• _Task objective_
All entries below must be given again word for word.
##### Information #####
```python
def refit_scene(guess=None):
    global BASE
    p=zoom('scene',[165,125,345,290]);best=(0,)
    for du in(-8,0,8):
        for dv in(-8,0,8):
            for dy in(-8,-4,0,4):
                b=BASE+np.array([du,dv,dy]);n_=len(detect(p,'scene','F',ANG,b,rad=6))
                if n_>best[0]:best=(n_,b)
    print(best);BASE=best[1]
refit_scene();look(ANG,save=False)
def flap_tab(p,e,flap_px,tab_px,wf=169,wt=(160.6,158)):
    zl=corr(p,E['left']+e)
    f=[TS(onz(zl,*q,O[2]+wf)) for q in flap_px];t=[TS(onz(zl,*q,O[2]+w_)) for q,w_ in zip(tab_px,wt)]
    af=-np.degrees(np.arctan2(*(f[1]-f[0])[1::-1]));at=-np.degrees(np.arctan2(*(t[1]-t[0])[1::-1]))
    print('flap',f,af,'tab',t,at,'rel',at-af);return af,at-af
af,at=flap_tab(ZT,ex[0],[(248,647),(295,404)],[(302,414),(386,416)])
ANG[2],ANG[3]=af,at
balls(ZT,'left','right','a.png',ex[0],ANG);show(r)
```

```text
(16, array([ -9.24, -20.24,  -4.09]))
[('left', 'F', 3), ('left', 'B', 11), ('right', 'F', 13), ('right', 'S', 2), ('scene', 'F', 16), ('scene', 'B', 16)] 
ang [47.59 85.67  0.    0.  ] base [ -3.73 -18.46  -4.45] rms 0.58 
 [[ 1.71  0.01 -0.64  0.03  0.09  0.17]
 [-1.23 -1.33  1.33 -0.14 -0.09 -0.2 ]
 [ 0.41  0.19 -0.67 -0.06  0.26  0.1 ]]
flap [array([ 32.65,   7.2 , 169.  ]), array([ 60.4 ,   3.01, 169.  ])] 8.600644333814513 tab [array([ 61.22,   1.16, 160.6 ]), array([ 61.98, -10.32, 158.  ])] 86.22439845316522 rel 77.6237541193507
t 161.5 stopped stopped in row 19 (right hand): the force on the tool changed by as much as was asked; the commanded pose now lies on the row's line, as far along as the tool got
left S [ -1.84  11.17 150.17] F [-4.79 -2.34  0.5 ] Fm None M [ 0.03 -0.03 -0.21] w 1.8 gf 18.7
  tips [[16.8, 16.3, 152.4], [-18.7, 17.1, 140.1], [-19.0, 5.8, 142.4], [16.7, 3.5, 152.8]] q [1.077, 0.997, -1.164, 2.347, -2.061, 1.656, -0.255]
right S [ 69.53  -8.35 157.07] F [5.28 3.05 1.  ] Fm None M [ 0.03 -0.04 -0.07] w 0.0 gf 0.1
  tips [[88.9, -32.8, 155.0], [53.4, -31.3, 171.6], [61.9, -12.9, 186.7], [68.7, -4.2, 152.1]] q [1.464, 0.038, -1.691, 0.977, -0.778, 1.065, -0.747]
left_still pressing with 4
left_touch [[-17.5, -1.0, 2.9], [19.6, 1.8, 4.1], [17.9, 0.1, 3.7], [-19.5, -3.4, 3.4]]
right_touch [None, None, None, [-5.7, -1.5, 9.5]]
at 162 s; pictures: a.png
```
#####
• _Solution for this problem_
```python
def refit_scene(guess=None):
    global BASE
    p=zoom('scene',[165,125,345,290]);best=(0,)
    for du in(-8,0,8):
        for dv in(-8,0,8):
            for dy in(-8,-4,0,4):
                b=BASE+np.array([du,dv,dy]);n_=len(detect(p,'scene','F',ANG,b,rad=6))
                if n_>best[0]:best=(n_,b)
    print(best);BASE=best[1]
refit_scene();look(ANG,save=False)
def flap_tab(p,e,flap_px,tab_px,wf=169,wt=(160.6,158)):
    zl=corr(p,E['left']+e)
    f=[TS(onz(zl,*q,O[2]+wf)) for q in flap_px];t=[TS(onz(zl,*q,O[2]+w_)) for q,w_ in zip(tab_px,wt)]
    af=-np.degrees(np.arctan2(*(f[1]-f[0])[1::-1]));at=-np.degrees(np.arctan2(*(t[1]-t[0])[1::-1]))
    print('flap',f,af,'tab',t,at,'rel',at-af);return af,at-af
af,at=flap_tab(ZT,ex[0],[(248,647),(295,404)],[(302,414),(386,416)])
ANG[2],ANG[3]=af,at
balls(ZT,'left','right','a.png',ex[0],ANG);show(r)
```

```text
(16, array([ -9.24, -20.24,  -4.09]))
[('left', 'F', 3), ('left', 'B', 11), ('right', 'F', 13), ('right', 'S', 2), ('scene', 'F', 16), ('scene', 'B', 16)] 
ang [47.59 85.67  0.    0.  ] base [ -3.73 -18.46  -4.45] rms 0.58 
 [[ 1.71  0.01 -0.64  0.03  0.09  0.17]
 [-1.23 -1.33  1.33 -0.14 -0.09 -0.2 ]
 [ 0.41  0.19 -0.67 -0.06  0.26  0.1 ]]
flap [array([ 32.65,   7.2 , 169.  ]), array([ 60.4 ,   3.01, 169.  ])] 8.600644333814513 tab [array([ 61.22,   1.16, 160.6 ]), array([ 61.98, -10.32, 158.  ])] 86.22439845316522 rel 77.6237541193507
t 161.5 stopped stopped in row 19 (right hand): the force on the tool changed by as much as was asked; the commanded pose now lies on the row's line, as far along as the tool got
left S [ -1.84  11.17 150.17] F [-4.79 -2.34  0.5 ] Fm None M [ 0.03 -0.03 -0.21] w 1.8 gf 18.7
  tips [[16.8, 16.3, 152.4], [-18.7, 17.1, 140.1], [-19.0, 5.8, 142.4], [16.7, 3.5, 152.8]] q [1.077, 0.997, -1.164, 2.347, -2.061, 1.656, -0.255]
right S [ 69.53  -8.35 157.07] F [5.28 3.05 1.  ] Fm None M [ 0.03 -0.04 -0.07] w 0.0 gf 0.1
  tips [[88.9, -32.8, 155.0], [53.4, -31.3, 171.6], [61.9, -12.9, 186.7], [68.7, -4.2, 152.1]] q [1.464, 0.038, -1.691, 0.977, -0.778, 1.065, -0.747]
left_still pressing with 4
left_touch [[-17.5, -1.0, 2.9], [19.6, 1.8, 4.1], [17.9, 0.1, 3.7], [-19.5, -3.4, 3.4]]
right_touch [None, None, None, [-5.7, -1.5, 9.5]]
at 162 s; pictures: a.png
```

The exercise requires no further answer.